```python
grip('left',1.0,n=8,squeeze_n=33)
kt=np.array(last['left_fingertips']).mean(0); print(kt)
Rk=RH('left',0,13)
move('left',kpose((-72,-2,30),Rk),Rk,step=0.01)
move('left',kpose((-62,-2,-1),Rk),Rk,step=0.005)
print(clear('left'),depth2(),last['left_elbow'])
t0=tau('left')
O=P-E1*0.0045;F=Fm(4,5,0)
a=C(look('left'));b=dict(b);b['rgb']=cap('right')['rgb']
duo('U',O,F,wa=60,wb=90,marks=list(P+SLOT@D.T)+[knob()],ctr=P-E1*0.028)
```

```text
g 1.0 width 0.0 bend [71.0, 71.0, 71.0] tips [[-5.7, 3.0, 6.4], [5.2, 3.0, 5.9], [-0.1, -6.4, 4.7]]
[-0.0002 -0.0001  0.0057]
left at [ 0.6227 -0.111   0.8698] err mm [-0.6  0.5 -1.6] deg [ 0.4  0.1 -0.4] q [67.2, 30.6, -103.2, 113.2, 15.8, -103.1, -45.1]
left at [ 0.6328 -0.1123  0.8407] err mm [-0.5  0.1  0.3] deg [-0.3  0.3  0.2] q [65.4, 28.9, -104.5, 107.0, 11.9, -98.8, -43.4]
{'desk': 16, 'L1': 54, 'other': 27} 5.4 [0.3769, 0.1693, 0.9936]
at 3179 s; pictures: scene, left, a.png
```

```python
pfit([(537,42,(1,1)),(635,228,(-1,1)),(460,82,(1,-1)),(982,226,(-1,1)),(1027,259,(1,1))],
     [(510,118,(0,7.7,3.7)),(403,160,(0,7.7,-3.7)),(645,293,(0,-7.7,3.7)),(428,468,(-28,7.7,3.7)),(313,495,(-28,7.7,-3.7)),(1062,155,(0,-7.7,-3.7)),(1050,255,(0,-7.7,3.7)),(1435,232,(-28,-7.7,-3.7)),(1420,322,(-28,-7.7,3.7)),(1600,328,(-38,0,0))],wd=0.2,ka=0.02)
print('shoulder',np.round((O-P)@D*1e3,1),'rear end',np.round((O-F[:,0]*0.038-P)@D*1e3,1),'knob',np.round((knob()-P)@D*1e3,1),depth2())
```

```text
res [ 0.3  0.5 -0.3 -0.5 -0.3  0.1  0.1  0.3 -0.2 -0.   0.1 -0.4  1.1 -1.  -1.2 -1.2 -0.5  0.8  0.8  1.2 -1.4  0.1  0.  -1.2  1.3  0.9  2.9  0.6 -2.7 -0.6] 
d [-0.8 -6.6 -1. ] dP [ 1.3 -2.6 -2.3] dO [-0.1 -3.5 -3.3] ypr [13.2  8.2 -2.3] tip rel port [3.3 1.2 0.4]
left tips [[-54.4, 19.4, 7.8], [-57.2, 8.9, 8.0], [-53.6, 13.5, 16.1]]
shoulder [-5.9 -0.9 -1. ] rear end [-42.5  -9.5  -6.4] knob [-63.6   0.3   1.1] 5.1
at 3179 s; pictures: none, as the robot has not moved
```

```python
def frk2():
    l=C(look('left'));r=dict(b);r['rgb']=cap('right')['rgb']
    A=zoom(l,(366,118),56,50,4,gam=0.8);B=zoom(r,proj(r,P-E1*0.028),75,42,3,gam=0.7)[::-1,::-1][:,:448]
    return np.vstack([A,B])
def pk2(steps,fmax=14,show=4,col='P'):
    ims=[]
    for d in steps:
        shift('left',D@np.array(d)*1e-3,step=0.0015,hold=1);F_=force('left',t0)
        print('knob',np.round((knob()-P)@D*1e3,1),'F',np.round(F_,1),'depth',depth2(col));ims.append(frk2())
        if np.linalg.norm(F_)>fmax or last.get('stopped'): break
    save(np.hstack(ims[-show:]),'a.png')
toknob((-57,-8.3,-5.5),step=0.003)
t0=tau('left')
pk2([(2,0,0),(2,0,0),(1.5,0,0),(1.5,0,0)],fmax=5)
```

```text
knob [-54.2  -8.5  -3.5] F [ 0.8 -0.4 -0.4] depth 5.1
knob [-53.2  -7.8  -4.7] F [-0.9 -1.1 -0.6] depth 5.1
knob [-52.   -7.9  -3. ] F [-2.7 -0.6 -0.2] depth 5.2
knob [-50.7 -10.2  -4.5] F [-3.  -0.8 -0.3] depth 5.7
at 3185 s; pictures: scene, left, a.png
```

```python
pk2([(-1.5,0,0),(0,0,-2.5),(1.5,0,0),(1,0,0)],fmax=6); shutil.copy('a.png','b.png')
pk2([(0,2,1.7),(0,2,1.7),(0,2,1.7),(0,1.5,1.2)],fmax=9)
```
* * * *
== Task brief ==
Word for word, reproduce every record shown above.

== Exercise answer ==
```python
grip('left',1.0,n=8,squeeze_n=33)
kt=np.array(last['left_fingertips']).mean(0); print(kt)
Rk=RH('left',0,13)
move('left',kpose((-72,-2,30),Rk),Rk,step=0.01)
move('left',kpose((-62,-2,-1),Rk),Rk,step=0.005)
print(clear('left'),depth2(),last['left_elbow'])
t0=tau('left')
O=P-E1*0.0045;F=Fm(4,5,0)
a=C(look('left'));b=dict(b);b['rgb']=cap('right')['rgb']
duo('U',O,F,wa=60,wb=90,marks=list(P+SLOT@D.T)+[knob()],ctr=P-E1*0.028)
```

```text
g 1.0 width 0.0 bend [71.0, 71.0, 71.0] tips [[-5.7, 3.0, 6.4], [5.2, 3.0, 5.9], [-0.1, -6.4, 4.7]]
[-0.0002 -0.0001  0.0057]
left at [ 0.6227 -0.111   0.8698] err mm [-0.6  0.5 -1.6] deg [ 0.4  0.1 -0.4] q [67.2, 30.6, -103.2, 113.2, 15.8, -103.1, -45.1]
left at [ 0.6328 -0.1123  0.8407] err mm [-0.5  0.1  0.3] deg [-0.3  0.3  0.2] q [65.4, 28.9, -104.5, 107.0, 11.9, -98.8, -43.4]
{'desk': 16, 'L1': 54, 'other': 27} 5.4 [0.3769, 0.1693, 0.9936]
at 3179 s; pictures: scene, left, a.png
```

```python
pfit([(537,42,(1,1)),(635,228,(-1,1)),(460,82,(1,-1)),(982,226,(-1,1)),(1027,259,(1,1))],
     [(510,118,(0,7.7,3.7)),(403,160,(0,7.7,-3.7)),(645,293,(0,-7.7,3.7)),(428,468,(-28,7.7,3.7)),(313,495,(-28,7.7,-3.7)),(1062,155,(0,-7.7,-3.7)),(1050,255,(0,-7.7,3.7)),(1435,232,(-28,-7.7,-3.7)),(1420,322,(-28,-7.7,3.7)),(1600,328,(-38,0,0))],wd=0.2,ka=0.02)
print('shoulder',np.round((O-P)@D*1e3,1),'rear end',np.round((O-F[:,0]*0.038-P)@D*1e3,1),'knob',np.round((knob()-P)@D*1e3,1),depth2())
```

```text
res [ 0.3  0.5 -0.3 -0.5 -0.3  0.1  0.1  0.3 -0.2 -0.   0.1 -0.4  1.1 -1.  -1.2 -1.2 -0.5  0.8  0.8  1.2 -1.4  0.1  0.  -1.2  1.3  0.9  2.9  0.6 -2.7 -0.6] 
d [-0.8 -6.6 -1. ] dP [ 1.3 -2.6 -2.3] dO [-0.1 -3.5 -3.3] ypr [13.2  8.2 -2.3] tip rel port [3.3 1.2 0.4]
left tips [[-54.4, 19.4, 7.8], [-57.2, 8.9, 8.0], [-53.6, 13.5, 16.1]]
shoulder [-5.9 -0.9 -1. ] rear end [-42.5  -9.5  -6.4] knob [-63.6   0.3   1.1] 5.1
at 3179 s; pictures: none, as the robot has not moved
```

```python
def frk2():
    l=C(look('left'));r=dict(b);r['rgb']=cap('right')['rgb']
    A=zoom(l,(366,118),56,50,4,gam=0.8);B=zoom(r,proj(r,P-E1*0.028),75,42,3,gam=0.7)[::-1,::-1][:,:448]
    return np.vstack([A,B])
def pk2(steps,fmax=14,show=4,col='P'):
    ims=[]
    for d in steps:
        shift('left',D@np.array(d)*1e-3,step=0.0015,hold=1);F_=force('left',t0)
        print('knob',np.round((knob()-P)@D*1e3,1),'F',np.round(F_,1),'depth',depth2(col));ims.append(frk2())
        if np.linalg.norm(F_)>fmax or last.get('stopped'): break
    save(np.hstack(ims[-show:]),'a.png')
toknob((-57,-8.3,-5.5),step=0.003)
t0=tau('left')
pk2([(2,0,0),(2,0,0),(1.5,0,0),(1.5,0,0)],fmax=5)
```

```text
knob [-54.2  -8.5  -3.5] F [ 0.8 -0.4 -0.4] depth 5.1
knob [-53.2  -7.8  -4.7] F [-0.9 -1.1 -0.6] depth 5.1
knob [-52.   -7.9  -3. ] F [-2.7 -0.6 -0.2] depth 5.2
knob [-50.7 -10.2  -4.5] F [-3.  -0.8 -0.3] depth 5.7
at 3185 s; pictures: scene, left, a.png
```

```python
pk2([(-1.5,0,0),(0,0,-2.5),(1.5,0,0),(1,0,0)],fmax=6); shutil.copy('a.png','b.png')
pk2([(0,2,1.7),(0,2,1.7),(0,2,1.7),(0,1.5,1.2)],fmax=9)
```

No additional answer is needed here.